Afschrift aangetekend
verzonden aan partijen op:
Rechtsmiddel
Tegen deze uitspraak kunnen partijen binnen zes weken na de verzenddatum:
- hoger beroep instellen bij het gerechtshof te 's-Hertogenbosch (belastingkamer), Postbus 70583,
5201 CZ 's-Hertogenbosch; dan wel
- beroep in cassatie instellen bij de Hoge Raad der Nederlanden (belastingkamer), Postbus 20303,
2500 EH Den Haag, mits de wederpartij daarmee schriftelijk instemt.
N.B. Bij het bestuursorgaan berust de bevoegdheid tot het instellen van beroep in cassatie niet bij de ambtenaar die de procedure voor de rechtbank heeft gevoerd.
Bij het instellen van hoger beroep dan wel beroep in cassatie dient het volgende in acht te worden genomen:
1 - bij het beroepschrift wordt een afschrift van deze uitspraak overgelegd.

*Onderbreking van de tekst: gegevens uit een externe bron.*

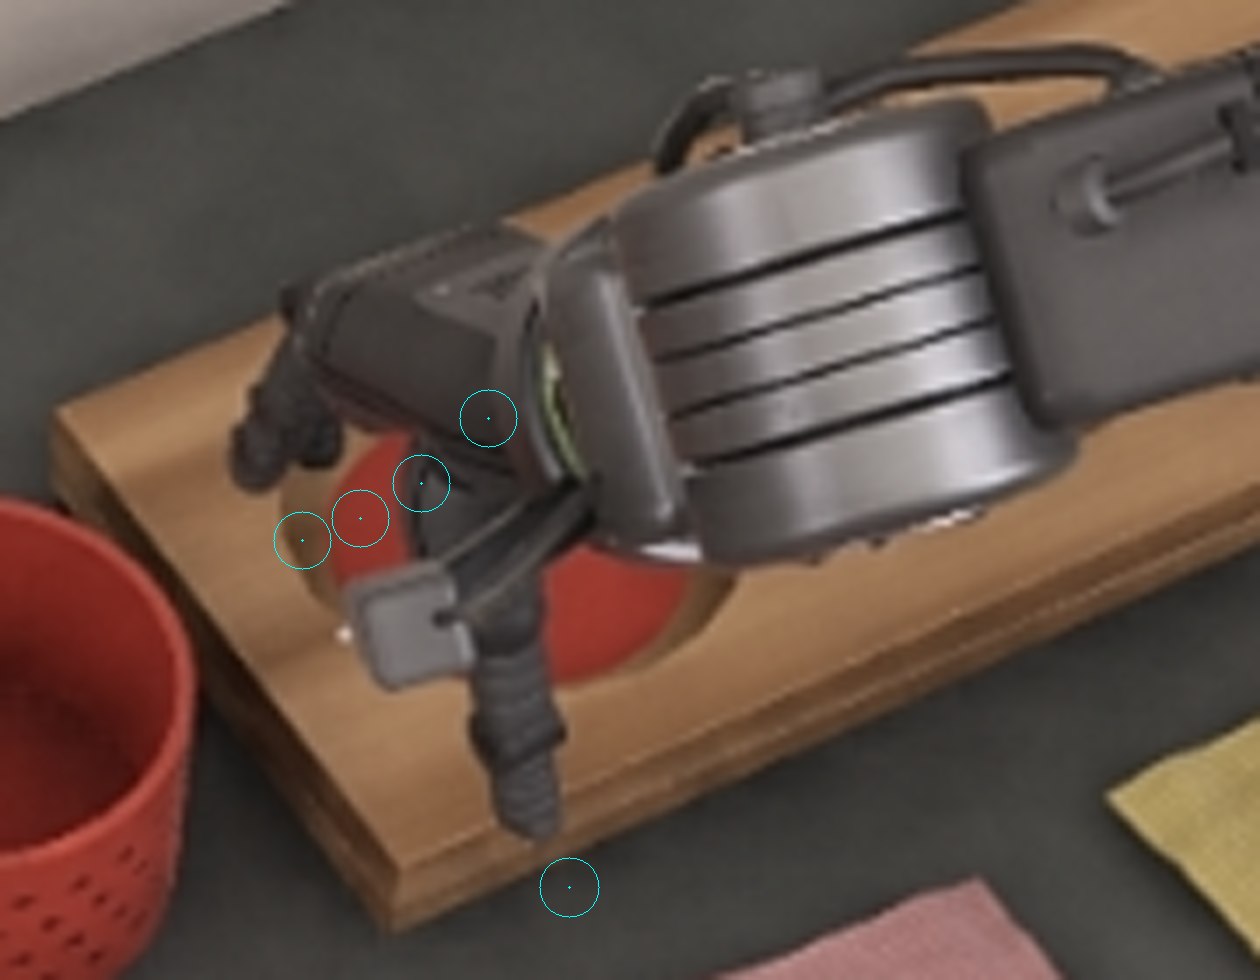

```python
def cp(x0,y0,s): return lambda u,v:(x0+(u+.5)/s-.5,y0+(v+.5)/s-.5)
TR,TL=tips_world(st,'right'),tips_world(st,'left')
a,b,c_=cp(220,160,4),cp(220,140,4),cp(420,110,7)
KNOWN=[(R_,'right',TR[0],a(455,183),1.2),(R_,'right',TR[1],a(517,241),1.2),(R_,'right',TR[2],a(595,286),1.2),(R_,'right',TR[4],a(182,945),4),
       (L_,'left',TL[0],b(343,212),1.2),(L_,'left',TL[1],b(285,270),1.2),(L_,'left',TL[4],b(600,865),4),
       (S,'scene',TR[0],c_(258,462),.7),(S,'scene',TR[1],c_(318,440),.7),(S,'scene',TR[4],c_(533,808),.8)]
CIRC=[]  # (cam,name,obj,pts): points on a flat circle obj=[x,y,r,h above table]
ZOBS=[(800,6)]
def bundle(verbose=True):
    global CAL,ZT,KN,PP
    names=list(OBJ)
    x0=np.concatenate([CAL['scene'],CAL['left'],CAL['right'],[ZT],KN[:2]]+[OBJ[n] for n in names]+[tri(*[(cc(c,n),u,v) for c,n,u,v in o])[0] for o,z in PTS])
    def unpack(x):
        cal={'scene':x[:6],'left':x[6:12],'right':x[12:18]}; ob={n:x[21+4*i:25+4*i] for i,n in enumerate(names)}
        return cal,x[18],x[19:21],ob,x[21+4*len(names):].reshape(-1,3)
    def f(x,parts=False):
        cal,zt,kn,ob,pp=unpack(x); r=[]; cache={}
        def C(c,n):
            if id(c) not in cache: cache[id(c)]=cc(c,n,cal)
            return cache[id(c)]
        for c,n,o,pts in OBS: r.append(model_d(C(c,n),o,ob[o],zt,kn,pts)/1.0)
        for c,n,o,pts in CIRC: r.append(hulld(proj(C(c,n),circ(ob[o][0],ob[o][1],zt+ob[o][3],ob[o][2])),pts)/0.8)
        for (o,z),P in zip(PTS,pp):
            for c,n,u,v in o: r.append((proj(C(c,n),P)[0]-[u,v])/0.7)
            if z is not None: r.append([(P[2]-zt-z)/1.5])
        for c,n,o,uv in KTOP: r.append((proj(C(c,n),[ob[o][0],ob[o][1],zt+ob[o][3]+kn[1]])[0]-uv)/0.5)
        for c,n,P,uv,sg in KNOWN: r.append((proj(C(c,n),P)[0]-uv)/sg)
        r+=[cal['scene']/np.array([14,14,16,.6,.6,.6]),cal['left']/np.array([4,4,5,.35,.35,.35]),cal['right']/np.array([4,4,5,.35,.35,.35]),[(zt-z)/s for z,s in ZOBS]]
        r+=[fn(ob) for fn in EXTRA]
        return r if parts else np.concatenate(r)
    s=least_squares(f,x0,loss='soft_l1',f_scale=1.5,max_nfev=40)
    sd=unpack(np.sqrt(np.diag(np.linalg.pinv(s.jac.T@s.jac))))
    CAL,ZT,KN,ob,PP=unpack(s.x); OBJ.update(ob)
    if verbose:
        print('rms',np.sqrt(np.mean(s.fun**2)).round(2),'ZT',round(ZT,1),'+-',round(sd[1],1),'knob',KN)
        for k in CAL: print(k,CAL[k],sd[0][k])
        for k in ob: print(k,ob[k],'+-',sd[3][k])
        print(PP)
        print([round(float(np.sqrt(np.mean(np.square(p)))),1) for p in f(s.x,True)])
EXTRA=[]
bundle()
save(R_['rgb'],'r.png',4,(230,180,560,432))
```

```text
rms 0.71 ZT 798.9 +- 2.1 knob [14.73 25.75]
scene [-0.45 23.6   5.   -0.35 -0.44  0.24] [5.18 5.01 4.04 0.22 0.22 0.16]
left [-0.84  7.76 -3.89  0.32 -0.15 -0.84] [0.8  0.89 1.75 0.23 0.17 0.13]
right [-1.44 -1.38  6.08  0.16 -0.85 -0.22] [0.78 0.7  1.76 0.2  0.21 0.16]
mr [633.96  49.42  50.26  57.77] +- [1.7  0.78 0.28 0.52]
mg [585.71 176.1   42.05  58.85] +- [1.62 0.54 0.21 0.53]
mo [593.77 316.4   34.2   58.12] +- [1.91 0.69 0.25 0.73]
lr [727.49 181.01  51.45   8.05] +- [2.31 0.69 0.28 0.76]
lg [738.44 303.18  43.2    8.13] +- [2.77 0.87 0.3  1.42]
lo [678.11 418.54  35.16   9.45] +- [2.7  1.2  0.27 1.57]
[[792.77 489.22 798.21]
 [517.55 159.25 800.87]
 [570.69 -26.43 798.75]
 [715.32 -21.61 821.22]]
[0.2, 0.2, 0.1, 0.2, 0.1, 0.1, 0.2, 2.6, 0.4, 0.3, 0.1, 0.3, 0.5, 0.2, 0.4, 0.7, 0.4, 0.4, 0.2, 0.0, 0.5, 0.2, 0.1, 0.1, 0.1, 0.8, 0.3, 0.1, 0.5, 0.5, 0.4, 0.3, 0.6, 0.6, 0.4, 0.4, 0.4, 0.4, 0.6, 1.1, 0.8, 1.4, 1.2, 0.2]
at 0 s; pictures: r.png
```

2 - het beroepschrift moet ondertekend zijn en ten minste het volgende vermelden:
a. de naam en het adres van de indiener;
b. een dagtekening;
c. een omschrijving van de uitspraak waartegen het hoger beroep dan wel het beroep in cassatie is ingesteld;
d. de gronden van het hoger beroep dan wel het beroep in cassatie.
Bij het instellen van beroep in cassatie dient daarnaast het volgende in acht te worden genomen:
1 - bij het beroepschrift wordt een schriftelijke verklaring van de wederpartij gevoegd, inhoudende dat wordt ingestemd met het instellen van beroep in cassatie tegen de uitspraak van de rechtbank;
2 - tenzij de Hoge Raad anders bepaalt, zal de rechtbank deze mondelinge uitspraak vervangen door een schriftelijke. In dat geval krijgt de indiener de gelegenheid de gronden van het beroep in cassatie alsnog aan te voeren of aan te vullen.